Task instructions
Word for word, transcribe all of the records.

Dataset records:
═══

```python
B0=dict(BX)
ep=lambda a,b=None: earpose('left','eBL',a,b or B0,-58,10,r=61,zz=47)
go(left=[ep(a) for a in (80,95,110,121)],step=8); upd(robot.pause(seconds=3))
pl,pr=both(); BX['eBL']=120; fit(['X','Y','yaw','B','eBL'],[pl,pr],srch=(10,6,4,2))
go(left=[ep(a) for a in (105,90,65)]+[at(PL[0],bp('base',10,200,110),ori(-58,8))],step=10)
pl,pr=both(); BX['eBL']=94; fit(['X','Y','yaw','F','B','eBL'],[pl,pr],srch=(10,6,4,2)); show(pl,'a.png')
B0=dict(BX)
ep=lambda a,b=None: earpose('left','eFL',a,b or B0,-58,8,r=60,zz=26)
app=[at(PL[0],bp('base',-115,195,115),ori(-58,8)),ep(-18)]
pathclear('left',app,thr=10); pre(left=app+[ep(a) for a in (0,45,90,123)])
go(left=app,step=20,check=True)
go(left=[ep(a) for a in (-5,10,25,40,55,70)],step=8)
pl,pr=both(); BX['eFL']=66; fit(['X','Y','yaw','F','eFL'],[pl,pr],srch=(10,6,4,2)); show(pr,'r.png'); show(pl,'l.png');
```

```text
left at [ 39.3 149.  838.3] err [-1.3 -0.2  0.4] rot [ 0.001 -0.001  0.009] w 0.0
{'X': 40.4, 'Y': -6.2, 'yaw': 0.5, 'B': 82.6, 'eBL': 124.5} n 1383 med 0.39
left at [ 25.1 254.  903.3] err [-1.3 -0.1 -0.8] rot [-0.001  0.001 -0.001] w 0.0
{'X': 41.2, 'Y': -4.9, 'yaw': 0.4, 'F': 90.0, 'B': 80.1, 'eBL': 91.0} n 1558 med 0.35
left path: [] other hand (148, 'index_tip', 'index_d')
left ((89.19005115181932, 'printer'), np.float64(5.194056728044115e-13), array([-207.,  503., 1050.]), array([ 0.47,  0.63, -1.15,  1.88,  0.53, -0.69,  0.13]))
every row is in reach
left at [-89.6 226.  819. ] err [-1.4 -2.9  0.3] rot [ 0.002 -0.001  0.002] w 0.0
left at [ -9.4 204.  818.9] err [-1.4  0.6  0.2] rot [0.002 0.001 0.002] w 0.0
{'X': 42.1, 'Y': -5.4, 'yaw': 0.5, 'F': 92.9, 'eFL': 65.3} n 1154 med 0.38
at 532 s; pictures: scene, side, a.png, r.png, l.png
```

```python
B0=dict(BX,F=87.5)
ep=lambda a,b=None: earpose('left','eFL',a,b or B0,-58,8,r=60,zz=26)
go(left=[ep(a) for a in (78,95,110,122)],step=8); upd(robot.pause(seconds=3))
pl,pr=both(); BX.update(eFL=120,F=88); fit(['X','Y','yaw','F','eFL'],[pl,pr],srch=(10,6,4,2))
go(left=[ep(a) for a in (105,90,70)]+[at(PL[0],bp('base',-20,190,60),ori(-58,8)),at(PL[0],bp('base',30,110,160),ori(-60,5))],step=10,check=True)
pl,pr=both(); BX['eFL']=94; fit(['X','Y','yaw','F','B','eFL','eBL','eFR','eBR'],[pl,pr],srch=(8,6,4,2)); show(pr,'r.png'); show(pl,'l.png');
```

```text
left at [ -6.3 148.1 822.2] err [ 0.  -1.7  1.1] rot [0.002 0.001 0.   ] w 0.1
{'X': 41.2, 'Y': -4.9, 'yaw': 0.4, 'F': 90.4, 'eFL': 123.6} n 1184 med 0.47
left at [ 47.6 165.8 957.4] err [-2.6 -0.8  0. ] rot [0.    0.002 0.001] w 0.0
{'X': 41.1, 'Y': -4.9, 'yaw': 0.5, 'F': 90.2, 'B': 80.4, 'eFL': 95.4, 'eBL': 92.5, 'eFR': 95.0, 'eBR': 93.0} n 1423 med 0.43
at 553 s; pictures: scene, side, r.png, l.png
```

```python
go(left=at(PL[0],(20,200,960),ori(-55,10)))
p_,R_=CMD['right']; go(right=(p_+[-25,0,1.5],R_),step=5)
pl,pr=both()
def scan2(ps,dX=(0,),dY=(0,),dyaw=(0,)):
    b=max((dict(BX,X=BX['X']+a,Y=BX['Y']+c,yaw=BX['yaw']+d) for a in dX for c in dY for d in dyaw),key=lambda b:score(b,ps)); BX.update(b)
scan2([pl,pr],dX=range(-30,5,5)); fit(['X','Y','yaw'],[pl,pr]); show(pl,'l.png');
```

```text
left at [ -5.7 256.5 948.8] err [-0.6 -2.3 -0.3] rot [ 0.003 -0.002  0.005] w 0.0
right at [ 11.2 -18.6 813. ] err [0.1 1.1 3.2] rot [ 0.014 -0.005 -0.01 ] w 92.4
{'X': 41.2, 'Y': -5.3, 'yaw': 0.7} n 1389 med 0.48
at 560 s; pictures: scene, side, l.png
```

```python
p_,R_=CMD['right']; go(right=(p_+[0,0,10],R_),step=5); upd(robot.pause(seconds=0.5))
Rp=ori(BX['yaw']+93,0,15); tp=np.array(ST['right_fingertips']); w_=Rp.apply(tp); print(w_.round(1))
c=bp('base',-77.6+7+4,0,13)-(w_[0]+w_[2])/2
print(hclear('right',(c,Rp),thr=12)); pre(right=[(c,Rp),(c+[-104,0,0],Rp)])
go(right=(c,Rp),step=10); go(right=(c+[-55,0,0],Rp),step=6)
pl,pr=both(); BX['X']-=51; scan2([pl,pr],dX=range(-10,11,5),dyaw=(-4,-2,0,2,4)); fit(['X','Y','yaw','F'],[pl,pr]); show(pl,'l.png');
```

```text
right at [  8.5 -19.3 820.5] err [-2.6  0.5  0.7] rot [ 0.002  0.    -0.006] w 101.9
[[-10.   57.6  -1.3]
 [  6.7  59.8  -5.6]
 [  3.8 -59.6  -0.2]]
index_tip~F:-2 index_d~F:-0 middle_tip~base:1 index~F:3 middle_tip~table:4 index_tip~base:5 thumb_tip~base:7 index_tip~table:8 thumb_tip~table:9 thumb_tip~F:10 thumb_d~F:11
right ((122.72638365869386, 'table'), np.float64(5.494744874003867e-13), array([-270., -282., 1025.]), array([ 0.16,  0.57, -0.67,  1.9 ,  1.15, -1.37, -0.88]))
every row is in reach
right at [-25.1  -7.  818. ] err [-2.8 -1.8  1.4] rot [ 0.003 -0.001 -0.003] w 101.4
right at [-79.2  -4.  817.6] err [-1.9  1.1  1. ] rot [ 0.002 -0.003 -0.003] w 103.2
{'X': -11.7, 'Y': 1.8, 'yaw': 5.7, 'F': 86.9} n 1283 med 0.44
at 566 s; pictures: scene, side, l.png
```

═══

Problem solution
```python
B0=dict(BX)
ep=lambda a,b=None: earpose('left','eBL',a,b or B0,-58,10,r=61,zz=47)
go(left=[ep(a) for a in (80,95,110,121)],step=8); upd(robot.pause(seconds=3))
pl,pr=both(); BX['eBL']=120; fit(['X','Y','yaw','B','eBL'],[pl,pr],srch=(10,6,4,2))
go(left=[ep(a) for a in (105,90,65)]+[at(PL[0],bp('base',10,200,110),ori(-58,8))],step=10)
pl,pr=both(); BX['eBL']=94; fit(['X','Y','yaw','F','B','eBL'],[pl,pr],srch=(10,6,4,2)); show(pl,'a.png')
B0=dict(BX)
ep=lambda a,b=None: earpose('left','eFL',a,b or B0,-58,8,r=60,zz=26)
app=[at(PL[0],bp('base',-115,195,115),ori(-58,8)),ep(-18)]
pathclear('left',app,thr=10); pre(left=app+[ep(a) for a in (0,45,90,123)])
go(left=app,step=20,check=True)
go(left=[ep(a) for a in (-5,10,25,40,55,70)],step=8)
pl,pr=both(); BX['eFL']=66; fit(['X','Y','yaw','F','eFL'],[pl,pr],srch=(10,6,4,2)); show(pr,'r.png'); show(pl,'l.png');
```

```text
left at [ 39.3 149.  838.3] err [-1.3 -0.2  0.4] rot [ 0.001 -0.001  0.009] w 0.0
{'X': 40.4, 'Y': -6.2, 'yaw': 0.5, 'B': 82.6, 'eBL': 124.5} n 1383 med 0.39
left at [ 25.1 254.  903.3] err [-1.3 -0.1 -0.8] rot [-0.001  0.001 -0.001] w 0.0
{'X': 41.2, 'Y': -4.9, 'yaw': 0.4, 'F': 90.0, 'B': 80.1, 'eBL': 91.0} n 1558 med 0.35
left path: [] other hand (148, 'index_tip', 'index_d')
left ((89.19005115181932, 'printer'), np.float64(5.194056728044115e-13), array([-207.,  503., 1050.]), array([ 0.47,  0.63, -1.15,  1.88,  0.53, -0.69,  0.13]))
every row is in reach
left at [-89.6 226.  819. ] err [-1.4 -2.9  0.3] rot [ 0.002 -0.001  0.002] w 0.0
left at [ -9.4 204.  818.9] err [-1.4  0.6  0.2] rot [0.002 0.001 0.002] w 0.0
{'X': 42.1, 'Y': -5.4, 'yaw': 0.5, 'F': 92.9, 'eFL': 65.3} n 1154 med 0.38
at 532 s; pictures: scene, side, a.png, r.png, l.png
```

```python
B0=dict(BX,F=87.5)
ep=lambda a,b=None: earpose('left','eFL',a,b or B0,-58,8,r=60,zz=26)
go(left=[ep(a) for a in (78,95,110,122)],step=8); upd(robot.pause(seconds=3))
pl,pr=both(); BX.update(eFL=120,F=88); fit(['X','Y','yaw','F','eFL'],[pl,pr],srch=(10,6,4,2))
go(left=[ep(a) for a in (105,90,70)]+[at(PL[0],bp('base',-20,190,60),ori(-58,8)),at(PL[0],bp('base',30,110,160),ori(-60,5))],step=10,check=True)
pl,pr=both(); BX['eFL']=94; fit(['X','Y','yaw','F','B','eFL','eBL','eFR','eBR'],[pl,pr],srch=(8,6,4,2)); show(pr,'r.png'); show(pl,'l.png');
```

```text
left at [ -6.3 148.1 822.2] err [ 0.  -1.7  1.1] rot [0.002 0.001 0.   ] w 0.1
{'X': 41.2, 'Y': -4.9, 'yaw': 0.4, 'F': 90.4, 'eFL': 123.6} n 1184 med 0.47
left at [ 47.6 165.8 957.4] err [-2.6 -0.8  0. ] rot [0.    0.002 0.001] w 0.0
{'X': 41.1, 'Y': -4.9, 'yaw': 0.5, 'F': 90.2, 'B': 80.4, 'eFL': 95.4, 'eBL': 92.5, 'eFR': 95.0, 'eBR': 93.0} n 1423 med 0.43
at 553 s; pictures: scene, side, r.png, l.png
```

```python
go(left=at(PL[0],(20,200,960),ori(-55,10)))
p_,R_=CMD['right']; go(right=(p_+[-25,0,1.5],R_),step=5)
pl,pr=both()
def scan2(ps,dX=(0,),dY=(0,),dyaw=(0,)):
    b=max((dict(BX,X=BX['X']+a,Y=BX['Y']+c,yaw=BX['yaw']+d) for a in dX for c in dY for d in dyaw),key=lambda b:score(b,ps)); BX.update(b)
scan2([pl,pr],dX=range(-30,5,5)); fit(['X','Y','yaw'],[pl,pr]); show(pl,'l.png');
```

```text
left at [ -5.7 256.5 948.8] err [-0.6 -2.3 -0.3] rot [ 0.003 -0.002  0.005] w 0.0
right at [ 11.2 -18.6 813. ] err [0.1 1.1 3.2] rot [ 0.014 -0.005 -0.01 ] w 92.4
{'X': 41.2, 'Y': -5.3, 'yaw': 0.7} n 1389 med 0.48
at 560 s; pictures: scene, side, l.png
```

```python
p_,R_=CMD['right']; go(right=(p_+[0,0,10],R_),step=5); upd(robot.pause(seconds=0.5))
Rp=ori(BX['yaw']+93,0,15); tp=np.array(ST['right_fingertips']); w_=Rp.apply(tp); print(w_.round(1))
c=bp('base',-77.6+7+4,0,13)-(w_[0]+w_[2])/2
print(hclear('right',(c,Rp),thr=12)); pre(right=[(c,Rp),(c+[-104,0,0],Rp)])
go(right=(c,Rp),step=10); go(right=(c+[-55,0,0],Rp),step=6)
pl,pr=both(); BX['X']-=51; scan2([pl,pr],dX=range(-10,11,5),dyaw=(-4,-2,0,2,4)); fit(['X','Y','yaw','F'],[pl,pr]); show(pl,'l.png');
```

```text
right at [  8.5 -19.3 820.5] err [-2.6  0.5  0.7] rot [ 0.002  0.    -0.006] w 101.9
[[-10.   57.6  -1.3]
 [  6.7  59.8  -5.6]
 [  3.8 -59.6  -0.2]]
index_tip~F:-2 index_d~F:-0 middle_tip~base:1 index~F:3 middle_tip~table:4 index_tip~base:5 thumb_tip~base:7 index_tip~table:8 thumb_tip~table:9 thumb_tip~F:10 thumb_d~F:11
right ((122.72638365869386, 'table'), np.float64(5.494744874003867e-13), array([-270., -282., 1025.]), array([ 0.16,  0.57, -0.67,  1.9 ,  1.15, -1.37, -0.88]))
every row is in reach
right at [-25.1  -7.  818. ] err [-2.8 -1.8  1.4] rot [ 0.003 -0.001 -0.003] w 101.4
right at [-79.2  -4.  817.6] err [-1.9  1.1  1. ] rot [ 0.002 -0.003 -0.003] w 103.2
{'X': -11.7, 'Y': 1.8, 'yaw': 5.7, 'F': 86.9} n 1283 med 0.44
at 566 s; pictures: scene, side, l.png
```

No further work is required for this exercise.